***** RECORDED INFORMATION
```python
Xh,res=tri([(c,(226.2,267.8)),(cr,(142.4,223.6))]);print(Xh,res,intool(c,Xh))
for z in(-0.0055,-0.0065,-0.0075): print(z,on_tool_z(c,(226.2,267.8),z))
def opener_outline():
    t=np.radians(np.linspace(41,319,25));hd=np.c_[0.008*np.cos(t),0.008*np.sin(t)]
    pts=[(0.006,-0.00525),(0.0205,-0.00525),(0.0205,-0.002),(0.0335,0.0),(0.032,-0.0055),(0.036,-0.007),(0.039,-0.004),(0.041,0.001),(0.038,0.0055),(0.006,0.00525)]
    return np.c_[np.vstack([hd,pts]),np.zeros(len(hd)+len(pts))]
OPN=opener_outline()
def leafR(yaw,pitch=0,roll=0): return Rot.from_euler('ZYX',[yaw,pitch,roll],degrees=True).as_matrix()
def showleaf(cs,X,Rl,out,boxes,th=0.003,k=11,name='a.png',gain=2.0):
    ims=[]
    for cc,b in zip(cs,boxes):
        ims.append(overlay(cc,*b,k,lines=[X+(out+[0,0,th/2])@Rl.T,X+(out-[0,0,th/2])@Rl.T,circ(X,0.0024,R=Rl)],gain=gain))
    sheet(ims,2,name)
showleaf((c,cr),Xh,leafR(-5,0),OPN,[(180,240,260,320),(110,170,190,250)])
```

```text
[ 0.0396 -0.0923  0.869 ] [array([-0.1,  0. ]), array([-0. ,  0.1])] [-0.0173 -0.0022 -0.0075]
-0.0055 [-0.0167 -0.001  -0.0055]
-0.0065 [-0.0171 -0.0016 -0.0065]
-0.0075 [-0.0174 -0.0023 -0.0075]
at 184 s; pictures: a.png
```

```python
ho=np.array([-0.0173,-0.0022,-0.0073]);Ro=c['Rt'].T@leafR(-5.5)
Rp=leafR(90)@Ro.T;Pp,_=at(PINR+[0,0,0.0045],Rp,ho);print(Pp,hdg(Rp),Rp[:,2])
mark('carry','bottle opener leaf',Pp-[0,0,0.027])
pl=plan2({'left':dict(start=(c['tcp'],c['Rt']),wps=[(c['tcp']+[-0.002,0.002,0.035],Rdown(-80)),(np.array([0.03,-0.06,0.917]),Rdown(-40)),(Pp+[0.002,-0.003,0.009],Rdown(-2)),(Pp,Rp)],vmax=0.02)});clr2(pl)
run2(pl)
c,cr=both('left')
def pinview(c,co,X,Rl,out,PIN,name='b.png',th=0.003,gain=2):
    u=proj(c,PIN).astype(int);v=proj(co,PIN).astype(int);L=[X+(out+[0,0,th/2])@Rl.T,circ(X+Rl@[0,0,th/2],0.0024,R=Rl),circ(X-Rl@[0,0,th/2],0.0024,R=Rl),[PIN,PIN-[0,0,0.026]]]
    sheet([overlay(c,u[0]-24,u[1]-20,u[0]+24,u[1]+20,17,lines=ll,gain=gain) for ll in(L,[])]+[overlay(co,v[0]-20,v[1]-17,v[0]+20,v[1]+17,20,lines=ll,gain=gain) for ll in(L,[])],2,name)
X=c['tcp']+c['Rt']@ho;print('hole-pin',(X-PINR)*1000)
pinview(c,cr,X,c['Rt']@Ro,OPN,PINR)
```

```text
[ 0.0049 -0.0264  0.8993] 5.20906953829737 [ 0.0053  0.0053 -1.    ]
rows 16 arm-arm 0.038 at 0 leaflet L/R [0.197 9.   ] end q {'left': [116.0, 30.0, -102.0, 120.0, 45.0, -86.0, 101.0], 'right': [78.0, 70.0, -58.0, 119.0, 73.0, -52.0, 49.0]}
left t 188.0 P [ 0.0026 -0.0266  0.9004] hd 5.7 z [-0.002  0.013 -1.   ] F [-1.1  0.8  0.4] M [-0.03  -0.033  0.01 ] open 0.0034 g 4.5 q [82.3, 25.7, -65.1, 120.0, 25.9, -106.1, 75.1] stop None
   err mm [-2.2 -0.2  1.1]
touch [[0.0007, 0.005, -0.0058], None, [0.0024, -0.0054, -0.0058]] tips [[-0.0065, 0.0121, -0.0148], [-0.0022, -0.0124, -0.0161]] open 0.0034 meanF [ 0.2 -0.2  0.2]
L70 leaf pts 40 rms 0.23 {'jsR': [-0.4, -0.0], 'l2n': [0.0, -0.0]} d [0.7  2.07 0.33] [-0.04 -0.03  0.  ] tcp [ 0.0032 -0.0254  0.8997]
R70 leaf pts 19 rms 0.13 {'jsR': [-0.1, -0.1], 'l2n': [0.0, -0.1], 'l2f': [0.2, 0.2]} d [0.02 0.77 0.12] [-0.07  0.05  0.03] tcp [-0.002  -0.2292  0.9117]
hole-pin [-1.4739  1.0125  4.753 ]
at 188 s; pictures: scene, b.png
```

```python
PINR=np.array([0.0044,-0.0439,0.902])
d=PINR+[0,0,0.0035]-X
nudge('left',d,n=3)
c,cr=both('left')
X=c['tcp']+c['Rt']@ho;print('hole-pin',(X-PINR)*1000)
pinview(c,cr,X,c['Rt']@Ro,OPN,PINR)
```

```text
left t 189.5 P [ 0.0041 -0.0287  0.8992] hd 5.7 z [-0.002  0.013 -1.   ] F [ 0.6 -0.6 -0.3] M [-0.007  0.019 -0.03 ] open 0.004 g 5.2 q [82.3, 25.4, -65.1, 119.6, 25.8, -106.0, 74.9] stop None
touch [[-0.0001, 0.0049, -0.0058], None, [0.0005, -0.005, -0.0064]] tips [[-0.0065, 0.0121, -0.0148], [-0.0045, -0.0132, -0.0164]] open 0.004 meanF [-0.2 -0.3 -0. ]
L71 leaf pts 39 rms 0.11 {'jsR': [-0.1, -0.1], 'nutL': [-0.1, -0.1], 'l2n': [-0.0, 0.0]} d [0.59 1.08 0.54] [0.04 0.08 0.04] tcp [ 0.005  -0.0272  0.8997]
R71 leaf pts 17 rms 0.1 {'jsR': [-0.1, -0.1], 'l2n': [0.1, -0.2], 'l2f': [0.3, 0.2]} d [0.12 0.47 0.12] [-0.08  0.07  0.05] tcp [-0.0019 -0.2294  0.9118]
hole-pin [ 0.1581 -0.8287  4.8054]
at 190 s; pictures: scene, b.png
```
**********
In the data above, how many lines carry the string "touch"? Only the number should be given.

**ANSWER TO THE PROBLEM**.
2